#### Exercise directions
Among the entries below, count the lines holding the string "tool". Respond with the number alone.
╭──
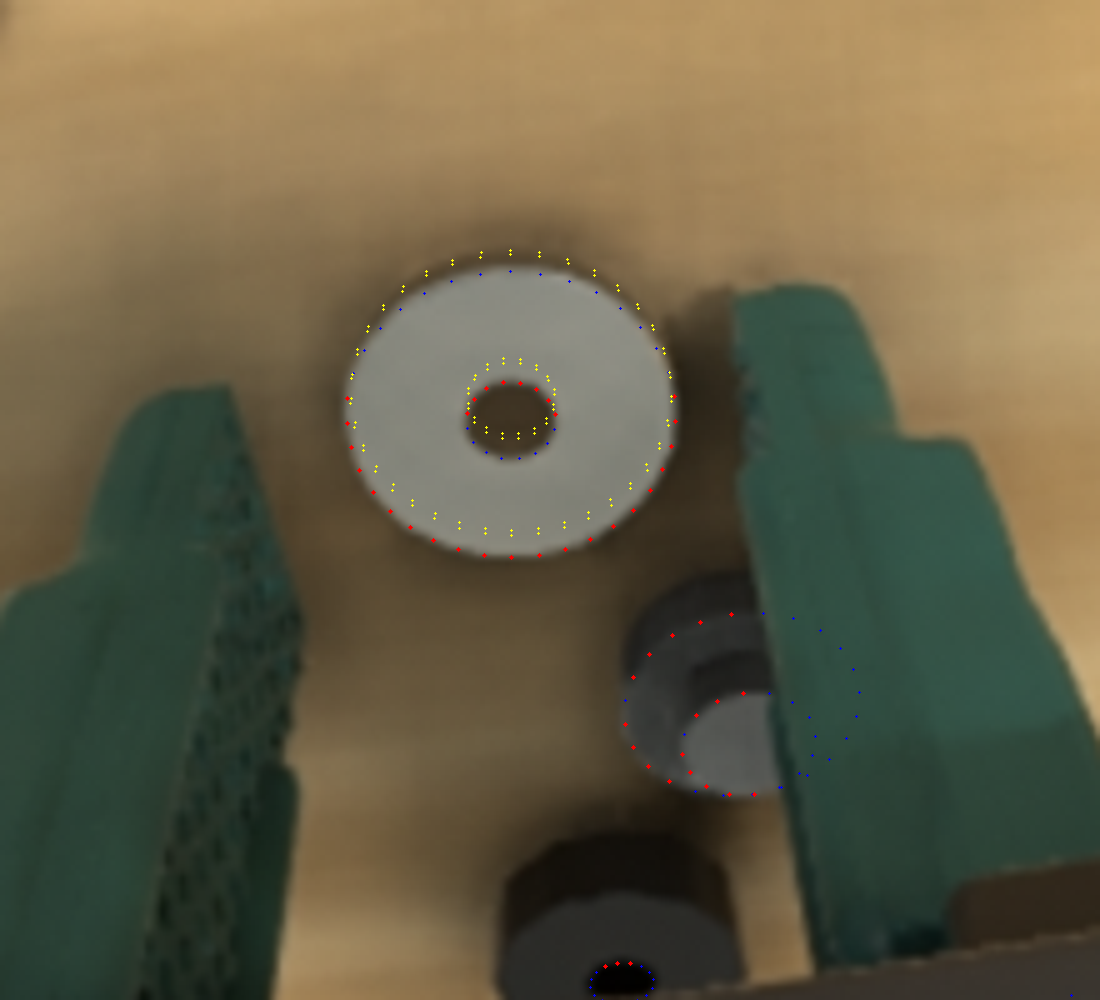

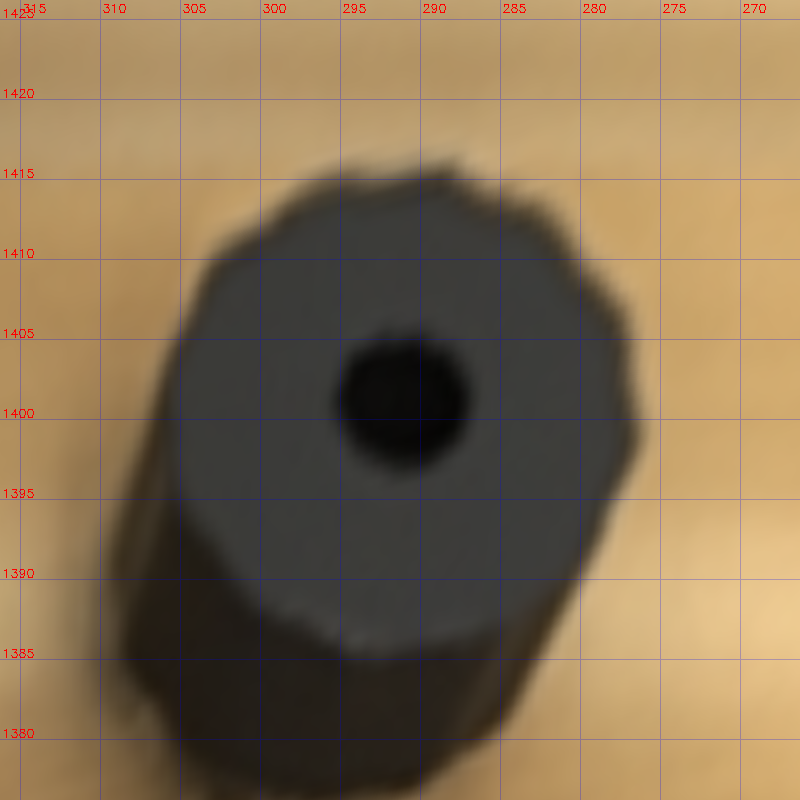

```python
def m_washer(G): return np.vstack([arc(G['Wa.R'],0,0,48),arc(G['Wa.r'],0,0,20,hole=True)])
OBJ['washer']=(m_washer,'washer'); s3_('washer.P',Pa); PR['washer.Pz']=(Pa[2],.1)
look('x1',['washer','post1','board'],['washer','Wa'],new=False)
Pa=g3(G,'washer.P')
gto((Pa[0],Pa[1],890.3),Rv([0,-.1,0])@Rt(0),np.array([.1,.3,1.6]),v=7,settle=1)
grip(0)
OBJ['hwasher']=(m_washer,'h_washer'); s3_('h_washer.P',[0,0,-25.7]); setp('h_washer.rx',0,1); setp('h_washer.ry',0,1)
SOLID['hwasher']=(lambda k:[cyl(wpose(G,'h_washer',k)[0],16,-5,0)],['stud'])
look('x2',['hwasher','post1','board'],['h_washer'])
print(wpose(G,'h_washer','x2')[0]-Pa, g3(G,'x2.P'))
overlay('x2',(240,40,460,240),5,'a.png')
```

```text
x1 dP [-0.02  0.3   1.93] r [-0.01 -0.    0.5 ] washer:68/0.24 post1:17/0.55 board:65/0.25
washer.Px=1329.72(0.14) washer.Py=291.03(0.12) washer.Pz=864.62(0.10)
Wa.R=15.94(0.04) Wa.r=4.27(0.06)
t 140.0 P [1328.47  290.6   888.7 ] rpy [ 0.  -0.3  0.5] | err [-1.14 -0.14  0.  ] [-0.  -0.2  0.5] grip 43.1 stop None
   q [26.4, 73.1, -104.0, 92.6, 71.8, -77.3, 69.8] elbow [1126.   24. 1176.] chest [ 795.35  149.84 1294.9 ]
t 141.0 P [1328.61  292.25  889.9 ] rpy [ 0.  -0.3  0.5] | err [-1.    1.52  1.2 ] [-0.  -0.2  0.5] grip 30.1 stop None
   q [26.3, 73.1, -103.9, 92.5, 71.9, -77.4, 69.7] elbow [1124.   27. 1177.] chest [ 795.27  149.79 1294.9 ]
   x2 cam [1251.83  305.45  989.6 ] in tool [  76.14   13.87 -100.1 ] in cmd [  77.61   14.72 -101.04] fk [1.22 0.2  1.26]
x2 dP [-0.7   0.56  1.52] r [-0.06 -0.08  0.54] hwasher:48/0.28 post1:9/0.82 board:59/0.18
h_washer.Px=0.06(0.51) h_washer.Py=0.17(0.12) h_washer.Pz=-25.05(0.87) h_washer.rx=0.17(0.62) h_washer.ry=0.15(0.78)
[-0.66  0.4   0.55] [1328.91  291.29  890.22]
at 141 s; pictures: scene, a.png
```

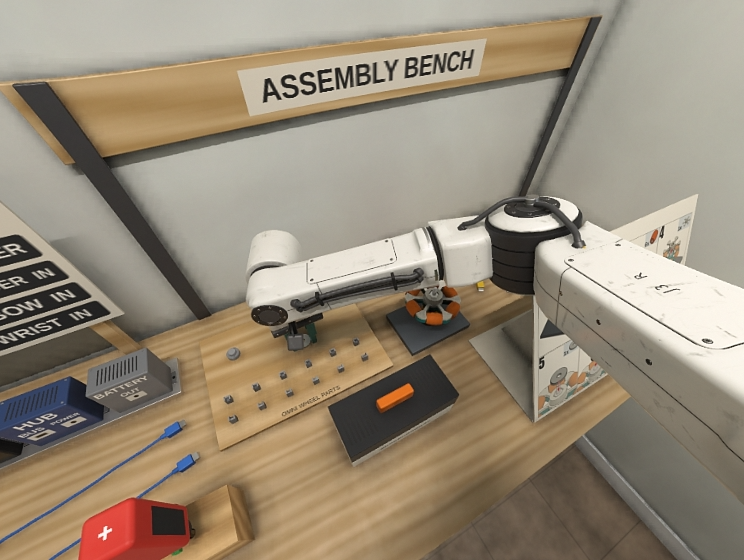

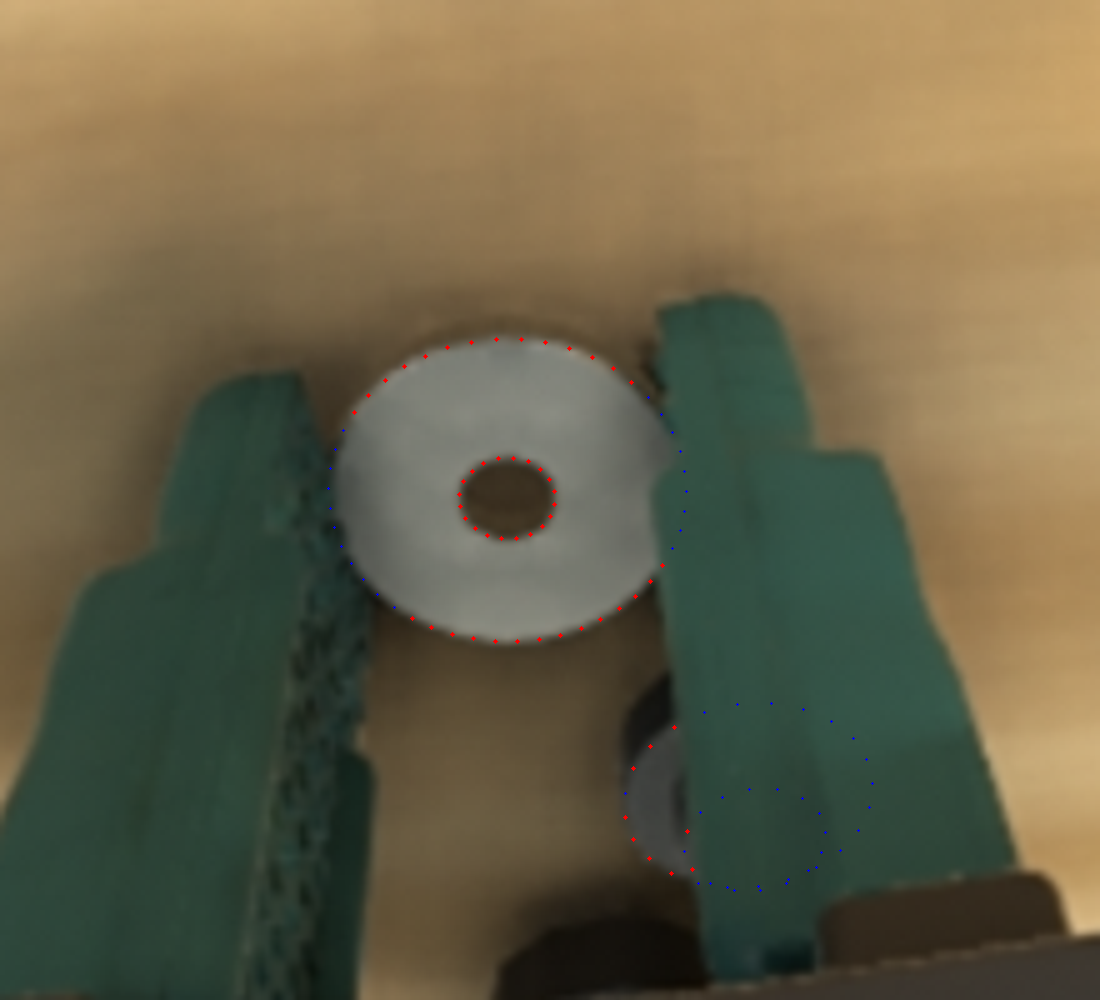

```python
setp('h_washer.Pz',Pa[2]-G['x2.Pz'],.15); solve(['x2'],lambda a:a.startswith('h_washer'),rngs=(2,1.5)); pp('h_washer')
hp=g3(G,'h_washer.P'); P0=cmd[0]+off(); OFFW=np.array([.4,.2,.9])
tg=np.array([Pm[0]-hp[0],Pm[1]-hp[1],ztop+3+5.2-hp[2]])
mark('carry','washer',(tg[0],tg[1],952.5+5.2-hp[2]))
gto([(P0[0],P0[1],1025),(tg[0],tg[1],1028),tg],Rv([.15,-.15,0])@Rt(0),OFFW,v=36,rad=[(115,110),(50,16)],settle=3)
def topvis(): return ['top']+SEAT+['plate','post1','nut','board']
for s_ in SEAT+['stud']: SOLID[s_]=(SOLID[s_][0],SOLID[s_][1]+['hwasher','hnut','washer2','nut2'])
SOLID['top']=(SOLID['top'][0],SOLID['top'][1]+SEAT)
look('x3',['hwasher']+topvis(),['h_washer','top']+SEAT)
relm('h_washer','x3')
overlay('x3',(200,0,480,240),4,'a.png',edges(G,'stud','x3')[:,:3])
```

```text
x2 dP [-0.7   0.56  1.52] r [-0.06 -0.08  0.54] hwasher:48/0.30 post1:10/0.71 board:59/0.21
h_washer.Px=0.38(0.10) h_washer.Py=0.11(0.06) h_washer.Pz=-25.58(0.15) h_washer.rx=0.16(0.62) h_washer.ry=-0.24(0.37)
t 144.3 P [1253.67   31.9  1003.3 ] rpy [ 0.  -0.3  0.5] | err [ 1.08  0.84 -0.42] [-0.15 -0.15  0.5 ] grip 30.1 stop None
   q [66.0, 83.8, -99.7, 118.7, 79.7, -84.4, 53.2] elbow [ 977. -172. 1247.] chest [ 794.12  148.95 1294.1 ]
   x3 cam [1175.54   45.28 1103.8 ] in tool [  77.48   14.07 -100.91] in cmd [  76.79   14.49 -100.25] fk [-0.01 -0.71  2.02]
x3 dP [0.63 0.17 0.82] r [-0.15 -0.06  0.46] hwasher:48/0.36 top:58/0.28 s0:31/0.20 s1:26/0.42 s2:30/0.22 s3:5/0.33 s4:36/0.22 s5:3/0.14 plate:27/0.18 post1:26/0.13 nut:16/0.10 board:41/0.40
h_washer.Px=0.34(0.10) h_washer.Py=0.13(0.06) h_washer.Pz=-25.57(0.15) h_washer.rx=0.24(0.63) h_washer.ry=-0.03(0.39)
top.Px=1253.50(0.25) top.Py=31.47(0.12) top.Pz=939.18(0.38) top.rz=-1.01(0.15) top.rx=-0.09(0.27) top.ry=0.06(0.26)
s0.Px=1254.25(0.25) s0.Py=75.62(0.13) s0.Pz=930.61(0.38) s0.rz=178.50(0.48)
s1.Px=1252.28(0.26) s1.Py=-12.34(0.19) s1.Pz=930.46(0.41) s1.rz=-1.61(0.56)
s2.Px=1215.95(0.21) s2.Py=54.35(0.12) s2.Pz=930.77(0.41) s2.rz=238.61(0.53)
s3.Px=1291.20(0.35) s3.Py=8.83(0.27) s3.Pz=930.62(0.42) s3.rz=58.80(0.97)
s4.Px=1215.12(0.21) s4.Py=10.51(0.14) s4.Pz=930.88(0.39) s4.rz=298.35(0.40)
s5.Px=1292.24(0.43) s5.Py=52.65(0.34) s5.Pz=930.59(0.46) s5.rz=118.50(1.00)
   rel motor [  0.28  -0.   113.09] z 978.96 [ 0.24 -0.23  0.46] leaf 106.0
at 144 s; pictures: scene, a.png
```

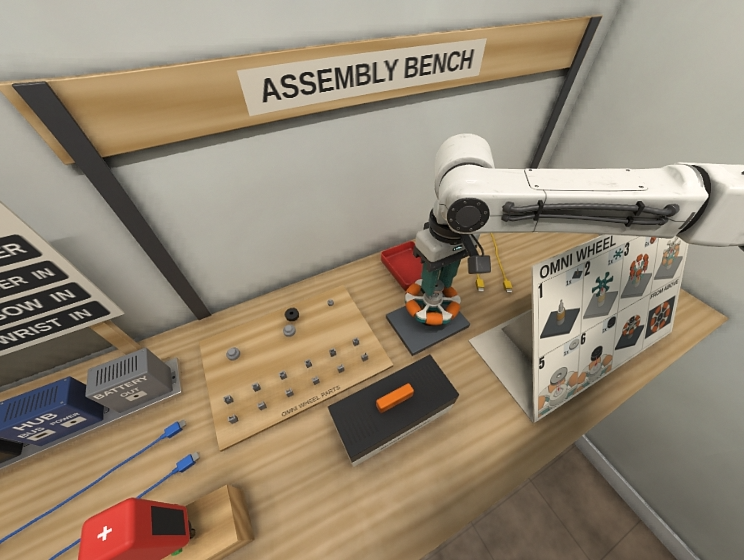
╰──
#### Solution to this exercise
2